The simplest Python cache for Data Scientist:

  • cache on disk, use between runs,
  • use at function call, not definition.

Example

If you don't want to wait for a given compute() function to complete each time you run the script, you can cache it:

import cacha

result = compute(data) # regular usage, slow

result = cacha.cache(compute, (data, ))  # usage with cache

The cached data is stored in $HOME/.cacha/. Each time you run the function with identical input arguments, the output data will be loaded, instead of being computed.

It can be easily used with popular data structures like pandas.DataFrame or numpy.array. In case of complicated python objects that can't be easily hashed, you can use an additional key parameter that forces saving the cache based on the key value.

import cacha

result = cacha.cache(compute, (data, ), key="compute-v3")

FAQ

How is it different other caching packages?
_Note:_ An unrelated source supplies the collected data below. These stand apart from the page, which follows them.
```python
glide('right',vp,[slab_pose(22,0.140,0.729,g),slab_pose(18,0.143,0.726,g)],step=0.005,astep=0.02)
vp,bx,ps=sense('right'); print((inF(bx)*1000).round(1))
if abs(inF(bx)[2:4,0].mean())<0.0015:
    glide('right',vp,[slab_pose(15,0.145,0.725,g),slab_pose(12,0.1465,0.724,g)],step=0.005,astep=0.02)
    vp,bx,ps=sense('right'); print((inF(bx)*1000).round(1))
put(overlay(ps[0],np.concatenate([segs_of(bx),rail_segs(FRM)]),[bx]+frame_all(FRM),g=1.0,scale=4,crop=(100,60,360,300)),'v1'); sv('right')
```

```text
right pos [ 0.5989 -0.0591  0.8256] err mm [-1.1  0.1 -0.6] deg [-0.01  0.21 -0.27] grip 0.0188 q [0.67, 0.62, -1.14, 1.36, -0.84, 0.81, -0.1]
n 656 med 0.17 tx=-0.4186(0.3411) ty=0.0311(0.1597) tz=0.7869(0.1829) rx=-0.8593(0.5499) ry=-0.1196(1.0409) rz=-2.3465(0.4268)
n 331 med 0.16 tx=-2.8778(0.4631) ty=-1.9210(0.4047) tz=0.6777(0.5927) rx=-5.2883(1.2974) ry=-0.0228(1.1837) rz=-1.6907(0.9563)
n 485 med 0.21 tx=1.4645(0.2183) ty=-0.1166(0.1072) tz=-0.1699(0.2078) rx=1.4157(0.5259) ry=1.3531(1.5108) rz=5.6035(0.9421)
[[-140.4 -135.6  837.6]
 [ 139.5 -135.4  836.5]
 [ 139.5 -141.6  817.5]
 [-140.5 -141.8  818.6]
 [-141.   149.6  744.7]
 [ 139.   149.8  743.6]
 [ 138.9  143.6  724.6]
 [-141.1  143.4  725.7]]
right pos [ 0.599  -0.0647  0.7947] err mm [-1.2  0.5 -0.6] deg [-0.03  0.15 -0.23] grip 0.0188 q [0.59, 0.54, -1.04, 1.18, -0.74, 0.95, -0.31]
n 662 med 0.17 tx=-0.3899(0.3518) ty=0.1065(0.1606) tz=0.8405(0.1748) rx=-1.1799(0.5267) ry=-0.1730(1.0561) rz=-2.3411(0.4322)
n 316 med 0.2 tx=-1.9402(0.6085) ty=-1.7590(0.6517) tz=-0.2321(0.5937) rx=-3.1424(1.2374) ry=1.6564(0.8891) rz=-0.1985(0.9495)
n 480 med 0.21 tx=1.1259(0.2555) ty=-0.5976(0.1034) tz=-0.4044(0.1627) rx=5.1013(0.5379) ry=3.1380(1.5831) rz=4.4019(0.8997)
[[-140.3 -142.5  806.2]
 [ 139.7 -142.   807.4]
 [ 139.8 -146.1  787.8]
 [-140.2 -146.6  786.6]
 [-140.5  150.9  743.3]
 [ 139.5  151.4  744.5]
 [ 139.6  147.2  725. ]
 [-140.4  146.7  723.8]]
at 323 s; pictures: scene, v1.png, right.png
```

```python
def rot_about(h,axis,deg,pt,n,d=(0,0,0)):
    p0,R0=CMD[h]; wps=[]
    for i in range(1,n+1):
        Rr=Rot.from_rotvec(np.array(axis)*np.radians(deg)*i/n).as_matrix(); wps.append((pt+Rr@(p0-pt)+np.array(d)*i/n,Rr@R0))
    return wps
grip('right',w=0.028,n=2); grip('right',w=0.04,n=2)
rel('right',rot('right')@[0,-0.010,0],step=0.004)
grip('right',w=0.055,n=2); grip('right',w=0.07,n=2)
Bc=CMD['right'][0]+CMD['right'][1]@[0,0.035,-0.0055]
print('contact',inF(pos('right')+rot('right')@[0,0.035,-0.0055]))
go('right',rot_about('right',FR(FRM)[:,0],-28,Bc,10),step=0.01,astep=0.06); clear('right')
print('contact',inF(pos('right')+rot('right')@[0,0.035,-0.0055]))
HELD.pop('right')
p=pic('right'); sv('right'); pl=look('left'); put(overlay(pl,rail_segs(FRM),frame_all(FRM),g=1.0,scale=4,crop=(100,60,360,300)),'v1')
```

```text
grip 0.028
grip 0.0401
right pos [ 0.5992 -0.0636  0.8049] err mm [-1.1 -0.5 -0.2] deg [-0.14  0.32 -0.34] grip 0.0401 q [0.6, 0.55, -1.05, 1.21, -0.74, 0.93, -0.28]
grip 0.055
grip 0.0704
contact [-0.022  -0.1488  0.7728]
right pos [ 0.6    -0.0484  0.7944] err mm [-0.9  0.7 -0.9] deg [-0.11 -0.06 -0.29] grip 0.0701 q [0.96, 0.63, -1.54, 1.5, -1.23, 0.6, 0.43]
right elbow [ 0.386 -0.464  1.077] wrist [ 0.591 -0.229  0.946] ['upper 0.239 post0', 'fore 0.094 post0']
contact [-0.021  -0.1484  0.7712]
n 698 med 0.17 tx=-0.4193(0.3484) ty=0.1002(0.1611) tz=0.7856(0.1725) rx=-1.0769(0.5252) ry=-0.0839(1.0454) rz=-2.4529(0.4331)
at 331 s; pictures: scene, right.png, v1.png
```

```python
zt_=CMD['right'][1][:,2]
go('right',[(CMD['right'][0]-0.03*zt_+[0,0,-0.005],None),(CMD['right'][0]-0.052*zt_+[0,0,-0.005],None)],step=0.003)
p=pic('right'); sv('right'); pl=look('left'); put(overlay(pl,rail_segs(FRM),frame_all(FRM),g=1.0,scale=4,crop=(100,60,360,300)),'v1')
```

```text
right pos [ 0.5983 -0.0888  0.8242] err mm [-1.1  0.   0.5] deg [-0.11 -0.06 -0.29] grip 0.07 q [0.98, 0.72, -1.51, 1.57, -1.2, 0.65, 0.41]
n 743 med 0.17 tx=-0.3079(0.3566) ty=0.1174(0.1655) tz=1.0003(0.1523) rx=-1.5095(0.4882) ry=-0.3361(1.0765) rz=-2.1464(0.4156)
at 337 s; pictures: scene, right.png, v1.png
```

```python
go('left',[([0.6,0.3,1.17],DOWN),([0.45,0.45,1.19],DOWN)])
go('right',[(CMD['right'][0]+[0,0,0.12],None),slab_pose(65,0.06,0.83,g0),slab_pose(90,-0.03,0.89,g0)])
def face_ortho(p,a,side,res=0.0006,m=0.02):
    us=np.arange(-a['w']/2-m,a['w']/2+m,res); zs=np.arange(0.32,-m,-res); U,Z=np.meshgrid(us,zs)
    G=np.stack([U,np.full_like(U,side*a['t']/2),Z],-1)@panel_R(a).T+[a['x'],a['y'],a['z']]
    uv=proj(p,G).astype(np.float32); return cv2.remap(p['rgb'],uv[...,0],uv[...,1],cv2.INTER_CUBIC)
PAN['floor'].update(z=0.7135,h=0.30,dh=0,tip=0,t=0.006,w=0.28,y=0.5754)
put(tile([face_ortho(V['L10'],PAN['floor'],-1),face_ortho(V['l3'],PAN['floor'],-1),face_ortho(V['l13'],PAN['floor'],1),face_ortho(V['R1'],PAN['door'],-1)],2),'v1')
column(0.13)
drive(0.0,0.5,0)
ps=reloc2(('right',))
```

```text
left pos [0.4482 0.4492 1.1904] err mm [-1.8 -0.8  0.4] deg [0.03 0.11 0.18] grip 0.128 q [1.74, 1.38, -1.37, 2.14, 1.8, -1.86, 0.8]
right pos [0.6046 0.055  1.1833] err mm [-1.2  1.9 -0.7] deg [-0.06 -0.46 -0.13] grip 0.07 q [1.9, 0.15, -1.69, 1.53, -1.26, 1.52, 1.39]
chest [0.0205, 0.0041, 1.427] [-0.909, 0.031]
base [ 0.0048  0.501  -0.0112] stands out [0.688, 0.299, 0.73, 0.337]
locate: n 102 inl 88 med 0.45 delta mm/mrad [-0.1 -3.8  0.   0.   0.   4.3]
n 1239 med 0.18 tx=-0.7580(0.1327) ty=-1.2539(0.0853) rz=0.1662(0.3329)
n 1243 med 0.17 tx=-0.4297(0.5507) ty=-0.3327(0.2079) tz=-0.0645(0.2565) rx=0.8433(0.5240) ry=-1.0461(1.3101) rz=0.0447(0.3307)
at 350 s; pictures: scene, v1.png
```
In contrary to many other tools, cacha:

  • is used at the function call, not definition. Many packages implement the @cache decorator that has to be used before definition of a function that is not easy enough to use.
  • it stores the cache on disk which means you can use cache between runs. This is convenient in data science work.

How can I clear the cache?

Just delete the $HOME/.cacha/ directory. You can also call cacha.clean() which has the same effect.

Why does it require the pandas, numpy and other libraries?

To properly cache the objects from specific packages, it is necessary to have access to the functions they provide in that regard.

The main goal of cache is not to be lightweight but to provide the best developer experience.

However most of the required packages are usually used in Machine Learning projects anyway.